Nun also hat es offiziell begonnen, das Jubiläums-Jubel- Gedenk- Gedankenjahr. Mit floskelüberladenen Redeornamenten - und dahinter viel politischer Absicht. Denn der Prozess des Feierns und Erinnerns ist immer auch verknüpft mit der politischen Erlangung von Deutungshoheit über das, was war, ist und sein wird. Sechzig Jahre nach Gründung der Zweiten Republik erleben wir, wie die beiden großen Parteien, die an der Wiege dieses Staates standen, um das Bild ringen, das im Jubiläumsjahr in den Köpfen der Menschen von Österreich entstehen soll.

Die ÖVP hat dabei einen unschätzbaren Vorteil: Als Regierungspartei steht ihr der offizielle und der inoffizielle - auf dem Küniglberg gelegene - Öffentlichkeitsarbeitsapparat des Landes zur Verfügung. Wäre die SPÖ an der Regierung, hätte sie es wohl nicht viel anders gemacht. Dass die Herrschenden versuchen, Herrschaftsgeschichte zu schreiben, liegt in der Logik der Macht. Überraschend ist daher nicht, wie konsequent Kanzler Wolfgang Schüssel sich als Erbprinz schwarzer Staatsfürsten der ersten Stunde wie Raab und Figl inszeniert.

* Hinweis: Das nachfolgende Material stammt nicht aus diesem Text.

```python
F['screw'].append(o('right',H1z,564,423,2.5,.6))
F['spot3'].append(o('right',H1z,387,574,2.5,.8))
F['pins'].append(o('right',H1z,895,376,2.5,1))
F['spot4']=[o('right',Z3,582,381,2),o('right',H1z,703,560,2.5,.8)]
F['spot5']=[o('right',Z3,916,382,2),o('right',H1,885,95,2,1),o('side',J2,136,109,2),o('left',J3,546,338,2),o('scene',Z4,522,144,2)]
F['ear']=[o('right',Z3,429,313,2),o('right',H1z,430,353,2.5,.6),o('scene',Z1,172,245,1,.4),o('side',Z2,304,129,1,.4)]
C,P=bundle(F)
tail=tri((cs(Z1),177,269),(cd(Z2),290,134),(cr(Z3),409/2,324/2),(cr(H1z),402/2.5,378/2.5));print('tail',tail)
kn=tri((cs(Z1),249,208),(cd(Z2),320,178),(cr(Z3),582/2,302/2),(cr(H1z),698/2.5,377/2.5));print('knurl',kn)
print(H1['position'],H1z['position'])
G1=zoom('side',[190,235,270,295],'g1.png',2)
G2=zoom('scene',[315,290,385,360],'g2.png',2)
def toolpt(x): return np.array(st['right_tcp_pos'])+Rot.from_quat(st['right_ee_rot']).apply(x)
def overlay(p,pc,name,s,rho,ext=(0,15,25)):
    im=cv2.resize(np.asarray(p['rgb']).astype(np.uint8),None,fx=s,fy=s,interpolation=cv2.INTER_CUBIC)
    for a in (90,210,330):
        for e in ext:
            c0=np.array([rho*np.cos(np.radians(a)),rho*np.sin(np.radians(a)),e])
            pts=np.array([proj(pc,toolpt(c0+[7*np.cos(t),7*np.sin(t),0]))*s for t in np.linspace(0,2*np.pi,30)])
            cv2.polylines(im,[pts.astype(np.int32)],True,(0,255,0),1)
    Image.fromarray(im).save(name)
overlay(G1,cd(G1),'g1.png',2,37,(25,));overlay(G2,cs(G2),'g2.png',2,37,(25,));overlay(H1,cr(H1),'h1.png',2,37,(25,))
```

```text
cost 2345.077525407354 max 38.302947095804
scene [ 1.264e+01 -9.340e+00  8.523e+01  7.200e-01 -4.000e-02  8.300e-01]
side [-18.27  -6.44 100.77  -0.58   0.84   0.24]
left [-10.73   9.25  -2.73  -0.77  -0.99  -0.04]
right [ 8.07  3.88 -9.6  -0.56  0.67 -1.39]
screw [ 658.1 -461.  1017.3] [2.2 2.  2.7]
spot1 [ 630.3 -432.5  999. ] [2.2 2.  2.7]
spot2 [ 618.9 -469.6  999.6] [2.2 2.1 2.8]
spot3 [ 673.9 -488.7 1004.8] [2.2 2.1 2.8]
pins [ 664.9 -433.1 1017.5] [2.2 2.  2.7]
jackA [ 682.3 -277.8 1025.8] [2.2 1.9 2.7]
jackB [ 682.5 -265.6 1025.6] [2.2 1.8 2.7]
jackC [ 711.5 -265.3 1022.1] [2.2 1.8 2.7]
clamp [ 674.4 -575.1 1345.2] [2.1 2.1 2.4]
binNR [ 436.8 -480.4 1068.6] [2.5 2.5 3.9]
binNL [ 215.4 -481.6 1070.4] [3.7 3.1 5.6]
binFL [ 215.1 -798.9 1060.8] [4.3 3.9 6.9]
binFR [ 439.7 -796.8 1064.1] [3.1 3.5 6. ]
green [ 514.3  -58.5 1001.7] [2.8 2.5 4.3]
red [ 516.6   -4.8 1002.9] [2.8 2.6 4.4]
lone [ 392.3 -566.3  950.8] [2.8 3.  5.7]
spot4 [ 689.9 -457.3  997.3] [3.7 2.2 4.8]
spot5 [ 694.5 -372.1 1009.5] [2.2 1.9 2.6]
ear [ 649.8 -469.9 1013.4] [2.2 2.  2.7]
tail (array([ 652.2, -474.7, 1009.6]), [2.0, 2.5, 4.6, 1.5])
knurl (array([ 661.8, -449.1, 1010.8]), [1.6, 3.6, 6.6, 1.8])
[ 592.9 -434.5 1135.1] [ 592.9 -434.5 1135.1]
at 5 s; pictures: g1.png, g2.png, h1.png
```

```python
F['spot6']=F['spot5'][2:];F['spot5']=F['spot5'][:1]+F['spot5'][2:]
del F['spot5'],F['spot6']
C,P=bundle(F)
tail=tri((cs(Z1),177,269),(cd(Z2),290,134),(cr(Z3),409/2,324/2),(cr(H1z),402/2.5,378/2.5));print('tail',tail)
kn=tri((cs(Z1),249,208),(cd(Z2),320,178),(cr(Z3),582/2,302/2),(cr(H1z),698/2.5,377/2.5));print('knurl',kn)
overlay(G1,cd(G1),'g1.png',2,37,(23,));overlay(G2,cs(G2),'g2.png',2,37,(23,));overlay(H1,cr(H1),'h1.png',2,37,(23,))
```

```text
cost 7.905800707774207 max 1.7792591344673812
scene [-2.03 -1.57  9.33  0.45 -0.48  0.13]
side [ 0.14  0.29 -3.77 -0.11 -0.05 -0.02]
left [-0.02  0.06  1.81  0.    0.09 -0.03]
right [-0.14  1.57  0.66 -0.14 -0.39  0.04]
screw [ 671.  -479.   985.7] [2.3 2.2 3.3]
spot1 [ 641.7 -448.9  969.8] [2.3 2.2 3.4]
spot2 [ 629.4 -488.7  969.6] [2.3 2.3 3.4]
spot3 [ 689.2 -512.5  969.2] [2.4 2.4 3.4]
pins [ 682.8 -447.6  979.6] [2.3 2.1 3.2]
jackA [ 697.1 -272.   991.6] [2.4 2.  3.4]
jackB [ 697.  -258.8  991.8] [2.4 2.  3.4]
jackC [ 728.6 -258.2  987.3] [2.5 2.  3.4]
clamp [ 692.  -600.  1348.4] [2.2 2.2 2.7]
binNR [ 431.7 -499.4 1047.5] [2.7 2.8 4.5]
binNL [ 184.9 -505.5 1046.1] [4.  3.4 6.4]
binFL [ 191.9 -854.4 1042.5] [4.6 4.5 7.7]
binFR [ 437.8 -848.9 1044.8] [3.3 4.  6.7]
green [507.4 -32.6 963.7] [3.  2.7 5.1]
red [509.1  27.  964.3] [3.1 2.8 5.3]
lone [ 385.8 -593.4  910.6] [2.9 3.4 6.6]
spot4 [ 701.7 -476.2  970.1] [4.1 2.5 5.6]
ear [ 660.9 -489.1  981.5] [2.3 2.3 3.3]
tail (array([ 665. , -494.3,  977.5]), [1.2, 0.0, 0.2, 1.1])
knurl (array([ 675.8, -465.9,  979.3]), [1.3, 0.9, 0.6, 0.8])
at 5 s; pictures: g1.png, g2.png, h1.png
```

Überraschend ist, wie wenig das andere Österreich Schüssels Hagiografie entgegenzusetzen hat. Denn so bestechend ist sie dann auch wieder nicht: Geschickt verknüpft er 60 Jahre Zweite Republik, 50 Jahre Staatsvertrag, zehn Jahre EU-Beitritt mit einem weiteren "Jubiläum": fünf Jahre Schwarz-Blau. Oder besser: fünf Jahre schwarze Kanzlerschaft. Denn für die FPÖ lässt die ÖVP beim Jubeln nicht viel Platz. Überzeugende Antworten auf die von ihm selbst aufgeworfene Frage, wer wir sind und wohin wir gehen, lieferte Schüssel dabei nicht. Sein Machtanspruch klebt plump an Personen und Perioden - und an seinem zugegeben starken Willen weiterzumachen. (DER STANDARD, Printausgabe, 15./16.1.2005)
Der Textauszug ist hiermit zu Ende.